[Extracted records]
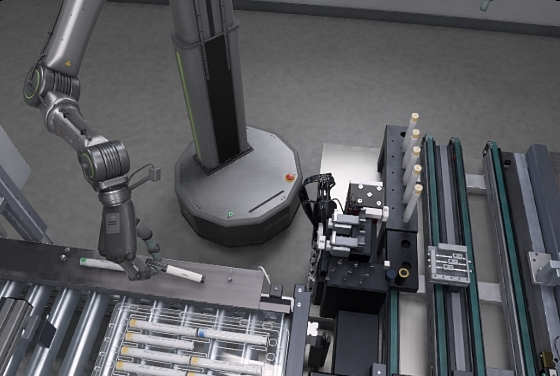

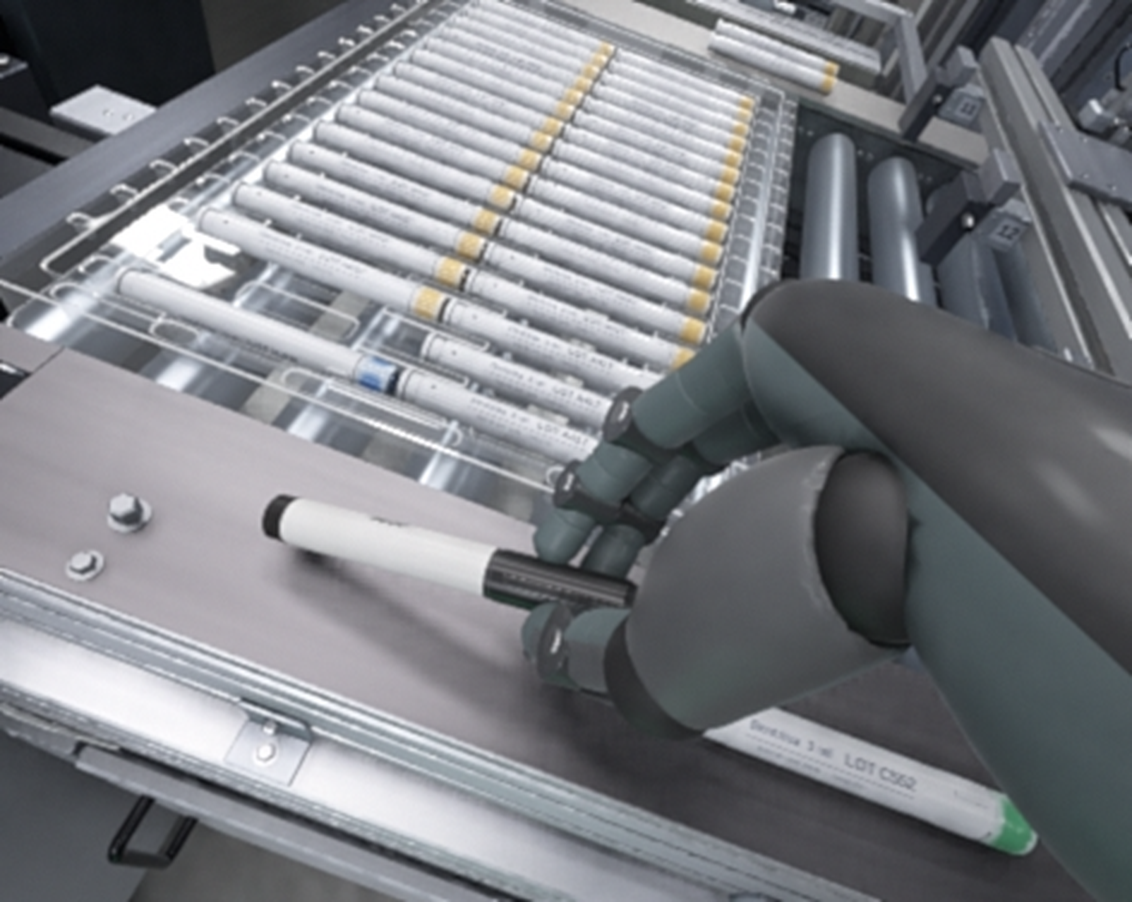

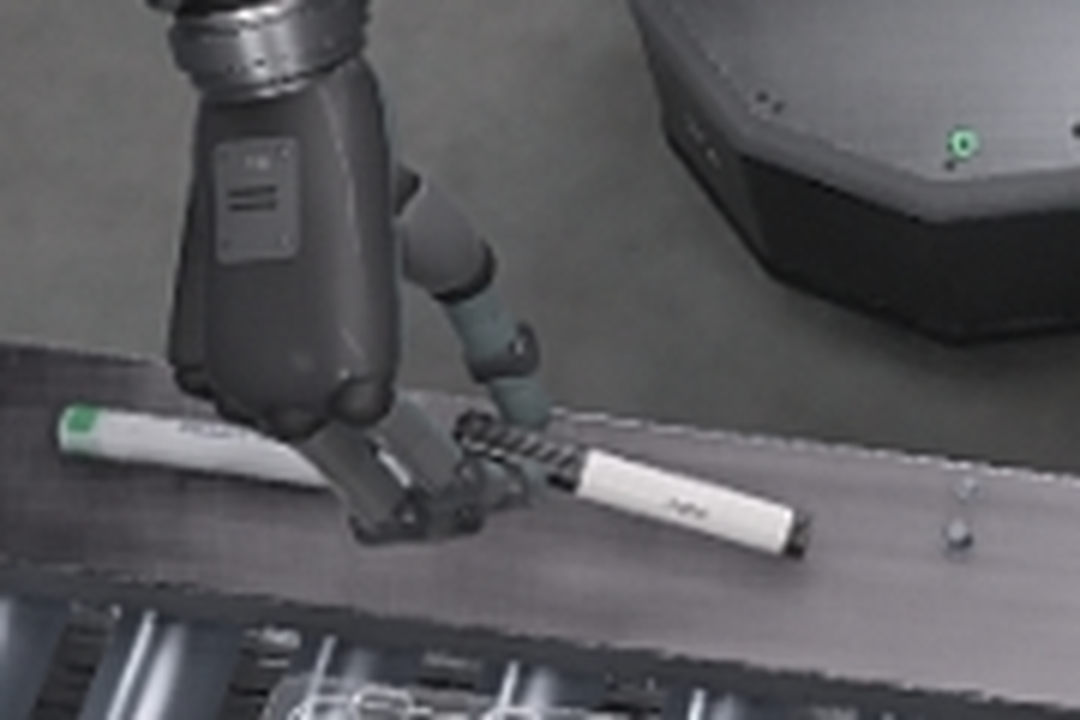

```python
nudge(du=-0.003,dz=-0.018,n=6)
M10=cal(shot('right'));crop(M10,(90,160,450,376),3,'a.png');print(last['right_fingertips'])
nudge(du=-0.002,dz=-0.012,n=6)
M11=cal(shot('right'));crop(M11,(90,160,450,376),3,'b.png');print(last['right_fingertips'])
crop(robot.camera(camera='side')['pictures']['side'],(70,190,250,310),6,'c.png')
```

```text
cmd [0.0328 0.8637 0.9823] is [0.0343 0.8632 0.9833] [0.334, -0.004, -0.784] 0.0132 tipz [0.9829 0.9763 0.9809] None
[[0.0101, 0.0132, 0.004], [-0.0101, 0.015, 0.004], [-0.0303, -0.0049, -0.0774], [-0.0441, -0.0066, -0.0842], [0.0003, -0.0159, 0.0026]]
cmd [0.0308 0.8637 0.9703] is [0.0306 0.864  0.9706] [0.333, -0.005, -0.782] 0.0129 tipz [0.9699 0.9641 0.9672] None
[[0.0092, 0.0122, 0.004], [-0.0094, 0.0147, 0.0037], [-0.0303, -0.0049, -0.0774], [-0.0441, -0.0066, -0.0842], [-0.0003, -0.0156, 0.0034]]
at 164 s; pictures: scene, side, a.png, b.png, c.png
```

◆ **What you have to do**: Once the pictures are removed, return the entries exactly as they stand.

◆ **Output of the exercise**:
```python
nudge(du=-0.003,dz=-0.018,n=6)
M10=cal(shot('right'));crop(M10,(90,160,450,376),3,'a.png');print(last['right_fingertips'])
nudge(du=-0.002,dz=-0.012,n=6)
M11=cal(shot('right'));crop(M11,(90,160,450,376),3,'b.png');print(last['right_fingertips'])
crop(robot.camera(camera='side')['pictures']['side'],(70,190,250,310),6,'c.png')
```

```text
cmd [0.0328 0.8637 0.9823] is [0.0343 0.8632 0.9833] [0.334, -0.004, -0.784] 0.0132 tipz [0.9829 0.9763 0.9809] None
[[0.0101, 0.0132, 0.004], [-0.0101, 0.015, 0.004], [-0.0303, -0.0049, -0.0774], [-0.0441, -0.0066, -0.0842], [0.0003, -0.0159, 0.0026]]
cmd [0.0308 0.8637 0.9703] is [0.0306 0.864  0.9706] [0.333, -0.005, -0.782] 0.0129 tipz [0.9699 0.9641 0.9672] None
[[0.0092, 0.0122, 0.004], [-0.0094, 0.0147, 0.0037], [-0.0303, -0.0049, -0.0774], [-0.0441, -0.0066, -0.0842], [-0.0003, -0.0156, 0.0034]]
at 164 s; pictures: scene, side, a.png, b.png, c.png
```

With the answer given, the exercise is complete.